L. Ayrault : La question renvoie à celle des conventions fiscales internationales et du droit de l’Union Européenne.

Le droit de l’UE a développé la coopération entre administrations fiscales des Etats membres (sous réserve d’une habilitation des agents étrangers pour assister les agents nationaux). En outre un échange d’informations est organisé entre Etats, lequel est doublé par le réseau conventionnel qui existe via des traités fiscaux classiques.
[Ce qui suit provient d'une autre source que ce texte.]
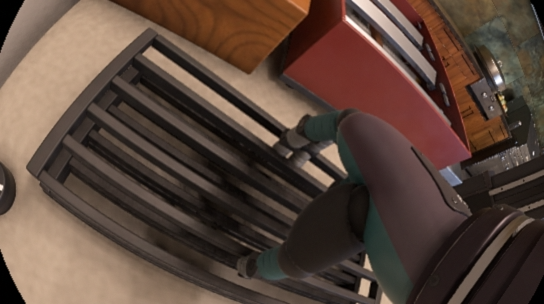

Il s’agit là de conventions fiscales d’échange de renseignements suivant l’article 26 du modèle OCDE qui permet à l’administration fiscale française, sous réserve de réciprocité, d’avoir accès à des informations détenues par d’autres administrations d’Etats parties aux conventions.
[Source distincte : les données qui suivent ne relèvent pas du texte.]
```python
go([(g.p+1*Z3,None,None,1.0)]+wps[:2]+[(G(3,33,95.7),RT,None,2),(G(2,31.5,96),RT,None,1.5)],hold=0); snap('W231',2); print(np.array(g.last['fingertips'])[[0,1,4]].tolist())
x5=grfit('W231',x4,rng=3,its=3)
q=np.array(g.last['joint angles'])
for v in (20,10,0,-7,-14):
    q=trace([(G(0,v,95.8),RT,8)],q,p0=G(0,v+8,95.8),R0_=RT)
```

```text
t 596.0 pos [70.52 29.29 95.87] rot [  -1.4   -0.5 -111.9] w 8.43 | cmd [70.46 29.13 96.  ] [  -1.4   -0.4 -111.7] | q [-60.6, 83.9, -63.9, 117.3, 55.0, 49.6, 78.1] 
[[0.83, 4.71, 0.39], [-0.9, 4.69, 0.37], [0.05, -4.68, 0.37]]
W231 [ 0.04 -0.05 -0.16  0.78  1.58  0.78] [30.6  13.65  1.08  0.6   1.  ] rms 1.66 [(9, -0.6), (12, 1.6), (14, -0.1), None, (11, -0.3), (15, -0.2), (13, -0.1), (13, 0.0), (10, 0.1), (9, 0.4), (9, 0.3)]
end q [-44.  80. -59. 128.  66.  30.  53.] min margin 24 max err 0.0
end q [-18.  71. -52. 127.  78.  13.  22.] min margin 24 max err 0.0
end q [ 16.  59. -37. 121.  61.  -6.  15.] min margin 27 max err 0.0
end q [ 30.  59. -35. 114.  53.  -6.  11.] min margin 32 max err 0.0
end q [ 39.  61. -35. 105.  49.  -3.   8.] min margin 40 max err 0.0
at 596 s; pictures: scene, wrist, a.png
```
Les Etats sont aujourd’hui fortement encouragés à coopérer, ne serait-ce que pour éviter d’être considérés comme un Etat ou territoire non coopératif. Cette qualification emporte alors des conséquences sur le régime d’imposition applicable aux opérateurs qui y localisent des activités ou des éléments de leur patrimoine. Sans compter le renforcement des moyens juridiques de l’administration fiscale. 


Carrières-juridiques.com : Comment sortir d’une telle liste ?

L. Ayrault : Il suffit de faire preuve de transparence. Un ETNC (Etat ou Territoire Non Coopératif) doit ne pas être membre de l’Union Européenne, il doit conclure avec la France une convention d’échange de renseignements et avec 12 autres Etats. Enfin, il doit passer un test réalisé par l’OCDE. 


Carrières-juridiques.com : Quel test est concrètement prévu par l’OCDE ?

L. Ayrault : L’évaluation est réalisée par le Forum mondial de l’OCDE sur la transparence et l’échange de renseignements en matière fiscale. Il s’agit de contrôler la législation et la pratique des différents Etats membres de l’organisation afin de mesurer l’effectivité de la coopération. Il existe en effet une différence entre conclure une convention d’assistance administrative et la rendre véritablement opérationnelle. Sur la base de remontées d’informations de la part des Etats demandeurs, il est possible de juger du degré de coopération effective de l’Etat sollicité.